SEA THE STARS AT LONGCHAMP (Horse and Hound)- Brough Scott

At Longchamp we were all nervous – scared that Sea The Stars could not fulfil this date with destiny. Peter O’Sullevan said that he felt as wound up as at any of the Arcs he had watched and called since 1946. He could not face lunch. John and Jack could.

John Hynes and Jack O’Shea work for Sea The Stars’ trainer John Oxx. They had flown over with him on Saturday just as Jack had with Sinndar before winning the Prix de L’Arc de Triomphe  in 2000. At half past twelve on Sunday afternoon they were collecting chicken and chips for the rest of the team from the mobile grill set in the Bois de Boulogne just outside the stable entrance. While they waited, Jack eat up hungrily. For he knew that Sea The Stars already had.

Of all the extraordinary things about what now has to be the finest three year old thoroughbred that I have ever seen, just about the most astonishing is the way he is able to control the adrenalin that surges within his massive frame. We saw it again three hours later when John and Jack next came into view. As Sea The Stars circled the paddock John held the lead rein on his near side, Jack walked on the off side, while behind them the trim figure of Oxx’s long time head man Jimmy “Slim” O’Neill walked shotgun in case drama struck. 19 Arc runners, 49,000 spectators but Sea The Stars did not turn a hair.

But never think he is some dozey Dobbin. As the world soon noticed when the starting gates slammed open and the first horse in history to pull off the Guineas, Derby and Arc de Triomphe treble jumped out so fast that the only thing in front of him was a long inviting slope of Paris grass. In fifty years on the planet and 36 years in the racing saddle, Mick Kinane has had a host of critical moments but none more crucial than the next ten seconds when he had to pull back the raging, rushing power beneath him and lock Sea The Stars away on the inside ready to fire the rocket later.

Swinging into the straight the watchers were a lot more nervous than the jockey. For there was a deadliness about Kinane’s yellow silks as they slid up the far rail and then, right on the 300 metre mark, there came the awesome power-punch, retina-searing  effort that took this field apart. I was here when Mill Reef skipped out of a similar pocket a furlong earlier in 1971, and when Dancing Brave came flying up the outside even later in 1986. But not even those two had matched what Sea The Stars had done. This, truly, was the ultimate in greatness on the hoof. 

Then, instantly, we were not nervous any more but afflicted by a wondrous sort of “we were there” happiness, telling each other how amazing , how magnificent, how brilliant was Sea The Stars, and hugging the moments into the memory. The other horses came cantering back and finally Mick Kinane brought his champion before the grandstand to allow an ovation that had whole waves of history in it.

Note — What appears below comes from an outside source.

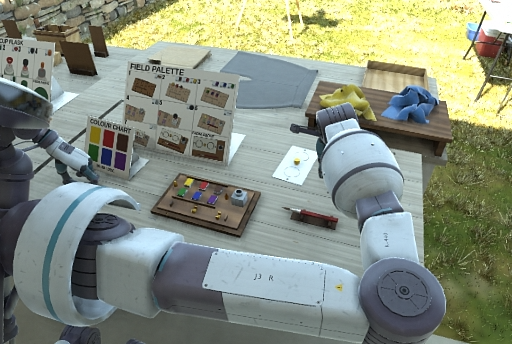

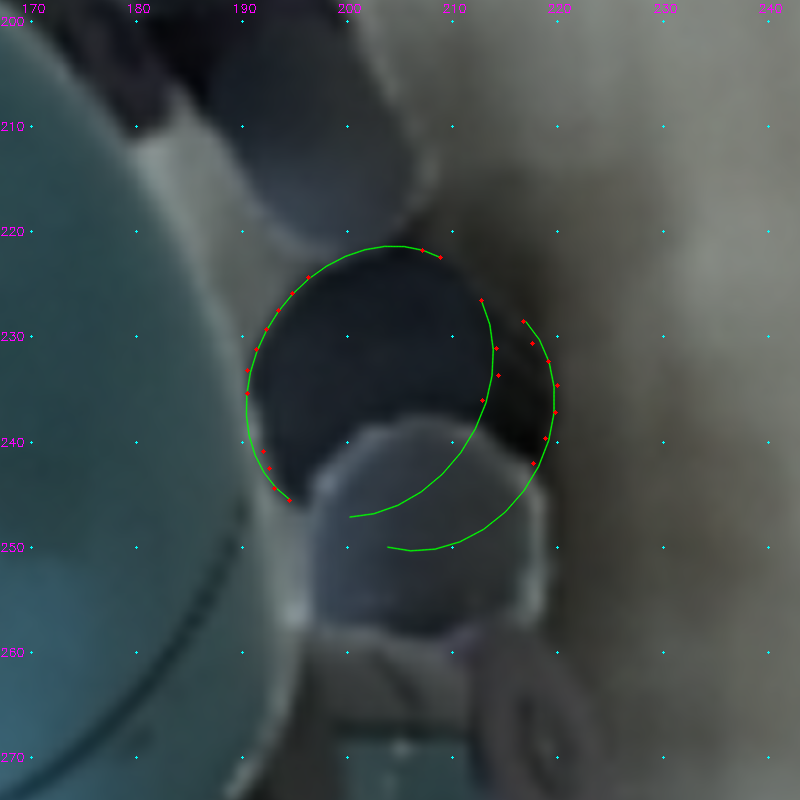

Quite a bit later we got down into the stables. Slim O’Neill was wondering if John Oxx would ever get free from the winning ceremony to saddle Alandi whom Jack O’Shea was leading round ready to go and beat Gold Cup winner Yeats in the Prix du Cadran. Travelling head lad Jeff Houlihan had run back from his duties at the start of the Arc and John Hynes was trudging round with the most special, most valuable equine in the world just as if he was a plodder after a point-to-point. 

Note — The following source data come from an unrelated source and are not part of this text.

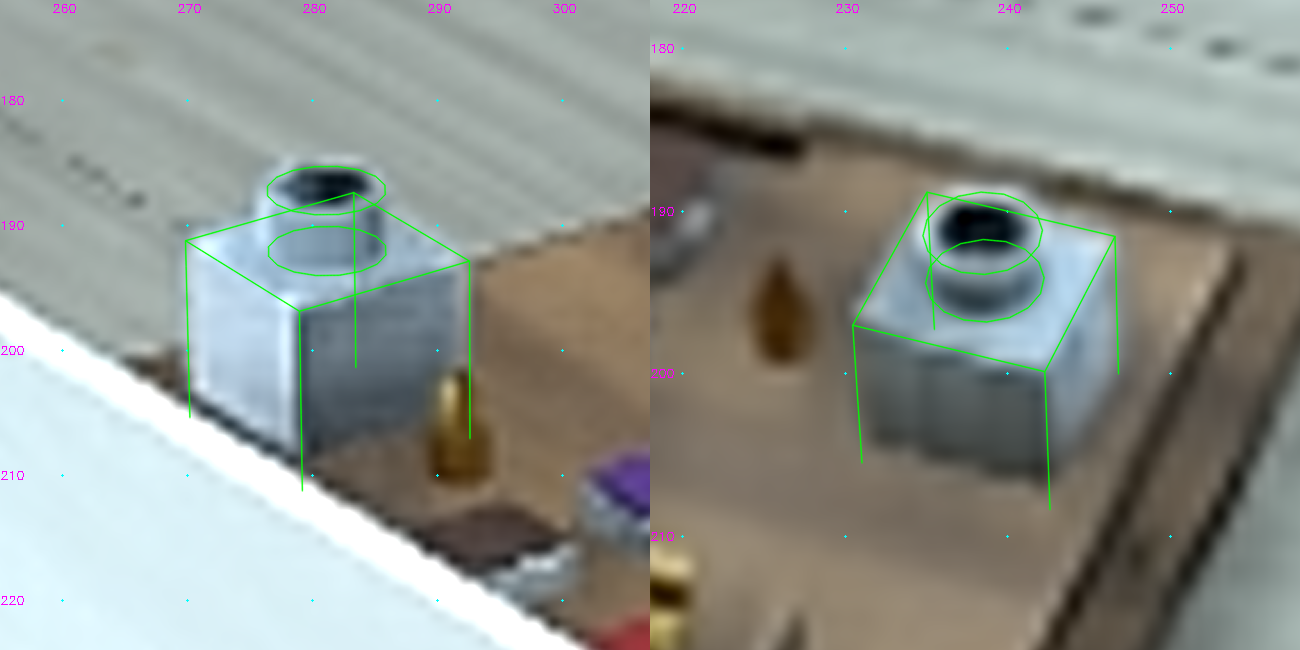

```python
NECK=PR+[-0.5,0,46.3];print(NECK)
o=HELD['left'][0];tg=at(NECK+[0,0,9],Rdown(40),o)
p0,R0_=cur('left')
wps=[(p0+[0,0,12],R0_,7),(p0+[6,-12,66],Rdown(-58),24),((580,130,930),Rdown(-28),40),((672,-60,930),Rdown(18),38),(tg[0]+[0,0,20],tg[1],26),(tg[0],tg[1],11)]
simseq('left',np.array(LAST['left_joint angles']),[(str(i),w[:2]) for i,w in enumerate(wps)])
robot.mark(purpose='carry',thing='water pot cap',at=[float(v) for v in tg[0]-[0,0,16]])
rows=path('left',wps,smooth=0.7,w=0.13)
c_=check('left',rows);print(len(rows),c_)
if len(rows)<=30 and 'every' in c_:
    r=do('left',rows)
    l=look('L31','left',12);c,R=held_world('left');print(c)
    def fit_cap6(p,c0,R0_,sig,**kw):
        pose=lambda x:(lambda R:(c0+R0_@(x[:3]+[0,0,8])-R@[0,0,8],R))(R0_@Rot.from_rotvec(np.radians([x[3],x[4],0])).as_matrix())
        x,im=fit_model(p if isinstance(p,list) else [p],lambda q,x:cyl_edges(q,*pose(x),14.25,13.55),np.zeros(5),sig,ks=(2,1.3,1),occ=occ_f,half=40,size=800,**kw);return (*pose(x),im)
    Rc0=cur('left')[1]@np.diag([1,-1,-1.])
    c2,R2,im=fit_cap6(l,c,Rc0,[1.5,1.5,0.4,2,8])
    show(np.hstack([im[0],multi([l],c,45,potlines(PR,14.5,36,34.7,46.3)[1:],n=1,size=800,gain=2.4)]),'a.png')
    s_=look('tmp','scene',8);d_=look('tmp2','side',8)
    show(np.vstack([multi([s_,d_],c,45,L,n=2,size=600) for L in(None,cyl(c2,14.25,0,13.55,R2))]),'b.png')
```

None of the little team said much but their faces kept creasing into smiles of a satisfaction so deep that their cheeks would be sore in the morning. Every now and then they would go across and run and admiring, grateful, wondering hand down Sea The Stars neck and over his quarters. They, even more than the rest of us, were experiencing the unique happiness that only a great horse can give.